Building a Legal Department with Value in Its DNA
SSM Health, founded in 1872 by five women, has long had a reputation as an innovative company; in fact, it was the first health care company to win the Baldrige Award. When Patti Williams was asked to join the company as its first general counsel in 2013, the invitation came with a heavy mandate: to reduce legal costs by 40 percent.
Although a very sophisticated $5 billion health system, SSM Health had never had an in-house legal department, relying on numerous law firms for all of its legal services instead. As Williams began to build a centralized team of in-house attorneys to handle its legal needs, she did it with value in mind. She also drew upon her awareness of the ACC Value Challenge as she worked to structure the department. She asked herself, What was the value of the work to the system?
“I wanted to have technology and value baked in,” she says. “We tried to eliminate low-risk, low-value tasks, and to assign risk-appropriate, high-value tasks to the new department.” These comprised such areas as credentialing, HIPAA, regulatory, and mission-critical areas.
Yemi Adeyanju, Bradley Williams, Patti Williams, Matthew Pearson, Christopher Wintrode
Williams and Deputy General Counsel Yemi Adeyanju hired attorneys — ultimately 20 in a total staff of 32 — into practice groups related to health care operations, labor and employment, and transactions. In addition to the centralized staffing, standard operating procedures and robust metrics were established to ensure consistent, high-quality legal services.
Managing relationships with business leaders was a primary focus from the start. Williams and Adeyanju wanted to improve customer satisfaction from 78 percent to at least 90 percent. By quickly becoming more involved and engaged in operational issues, team members became more attuned to the specific needs of those business leaders.
“We heard from many of our internal clients that they really like their outside lawyers and feared service degradation upon bringing the work inside," says Williams. "We built the relationships from the ground up to have positive interactions from day one. We tried to reach out proactively, let people know how we could help, then expressed our gratitude and thanks when they turned to us.”
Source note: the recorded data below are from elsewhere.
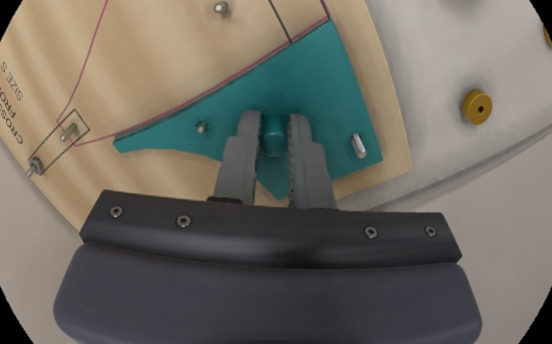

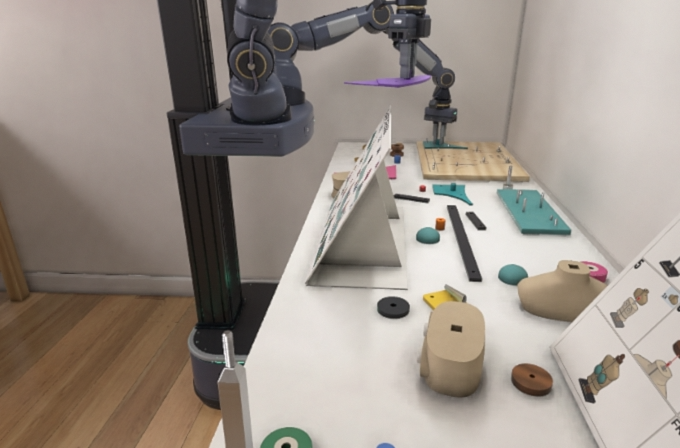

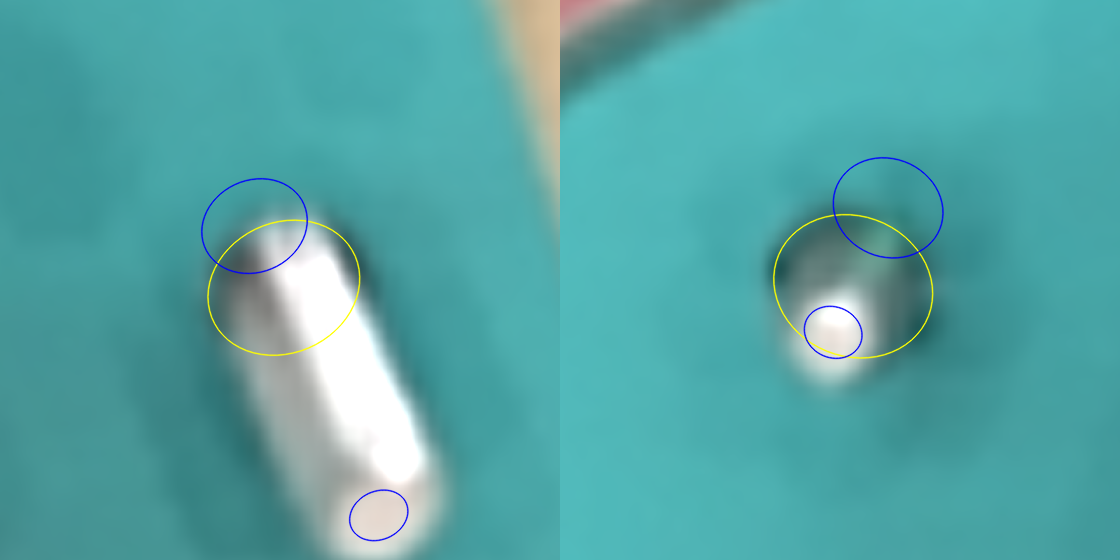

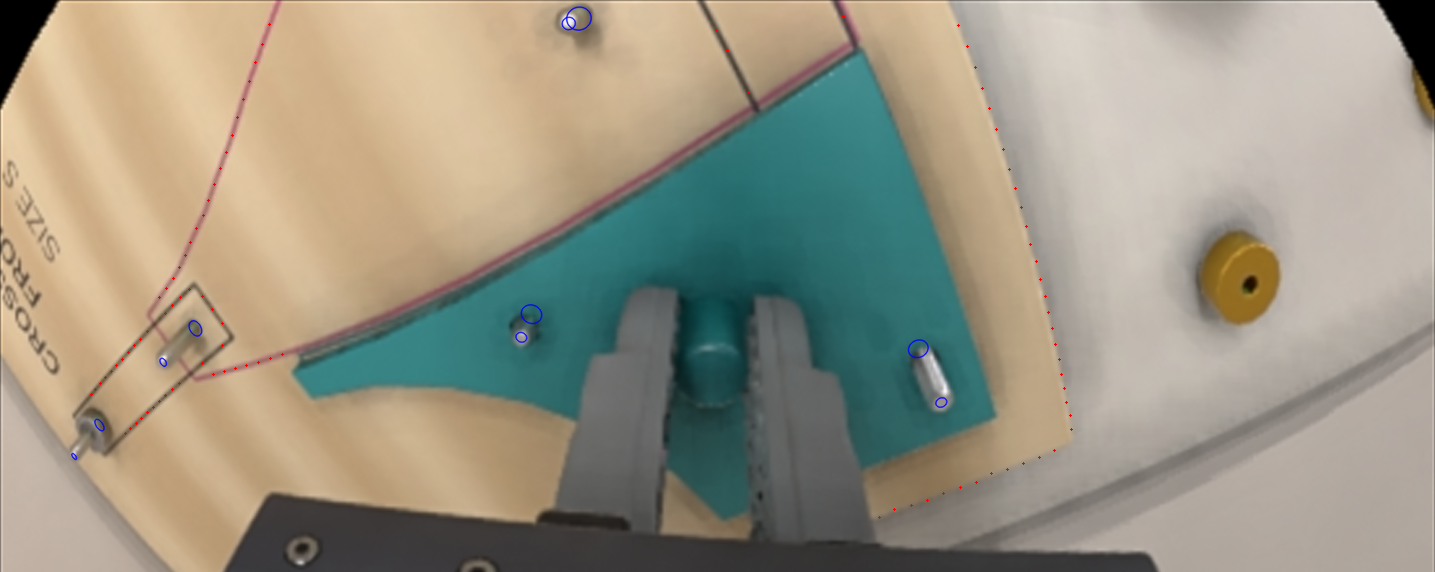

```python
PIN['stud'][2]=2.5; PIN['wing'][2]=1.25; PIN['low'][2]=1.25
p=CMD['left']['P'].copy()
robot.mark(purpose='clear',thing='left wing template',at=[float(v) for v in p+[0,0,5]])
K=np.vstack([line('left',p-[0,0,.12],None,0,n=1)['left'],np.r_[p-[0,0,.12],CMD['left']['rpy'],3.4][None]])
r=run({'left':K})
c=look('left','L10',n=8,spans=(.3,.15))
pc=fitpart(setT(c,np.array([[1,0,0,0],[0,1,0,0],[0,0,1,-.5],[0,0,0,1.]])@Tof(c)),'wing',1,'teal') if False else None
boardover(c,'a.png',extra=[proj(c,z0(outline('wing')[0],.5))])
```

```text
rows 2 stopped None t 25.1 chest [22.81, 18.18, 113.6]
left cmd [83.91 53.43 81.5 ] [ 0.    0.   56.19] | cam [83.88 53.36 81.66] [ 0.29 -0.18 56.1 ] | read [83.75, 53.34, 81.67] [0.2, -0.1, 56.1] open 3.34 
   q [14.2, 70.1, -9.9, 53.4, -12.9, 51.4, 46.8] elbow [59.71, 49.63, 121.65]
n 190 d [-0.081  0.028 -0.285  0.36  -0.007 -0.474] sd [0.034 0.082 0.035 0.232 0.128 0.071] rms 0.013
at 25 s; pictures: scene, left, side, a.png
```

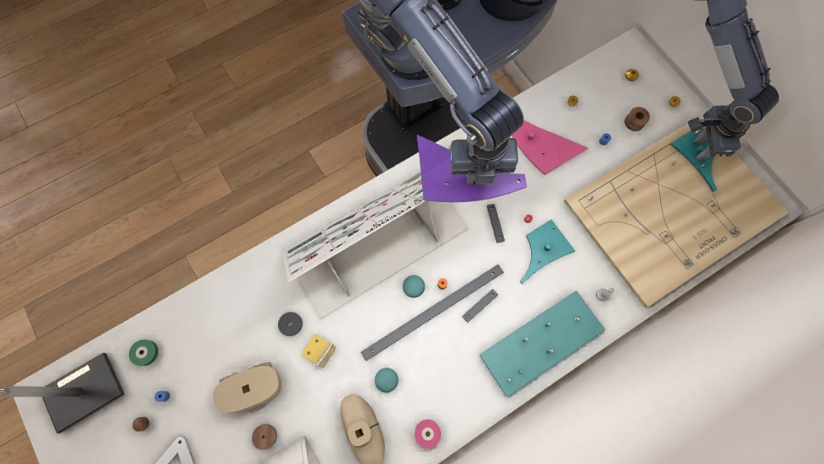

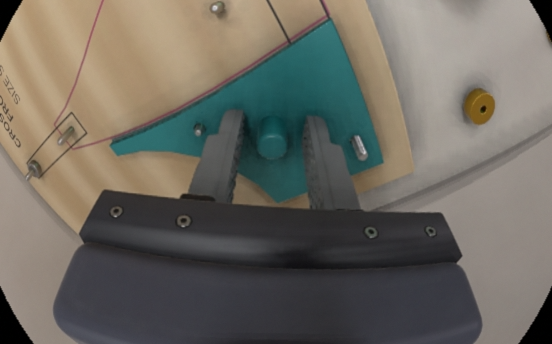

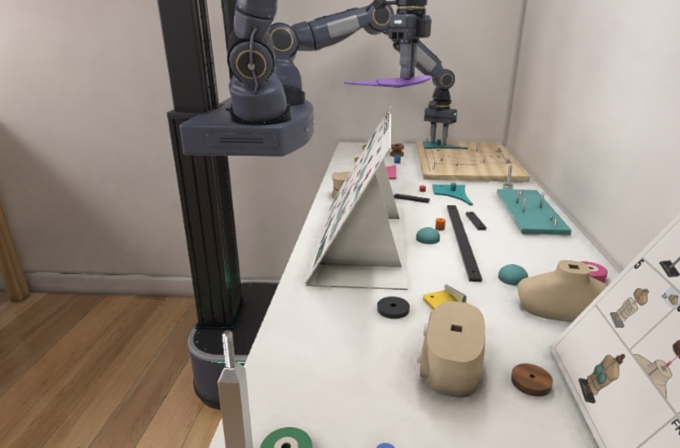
Now, internal clients enjoy faster service, greater consistency, and improved reliability, and have rewarded Williams and her team with a 95 percent customer satisfaction rating.
It was also important to Williams to create a collaborative, engaged team within the new legal department. She equipped them with all the modern technological conveniences, such as dual monitors and standing desks. The group also banded together to volunteer at local charity events. “Those activities helped us to bond, engage, and get to know one another,” says Williams, noting that these activities and others have placed the legal department in the 97th percentile related to employee engagement.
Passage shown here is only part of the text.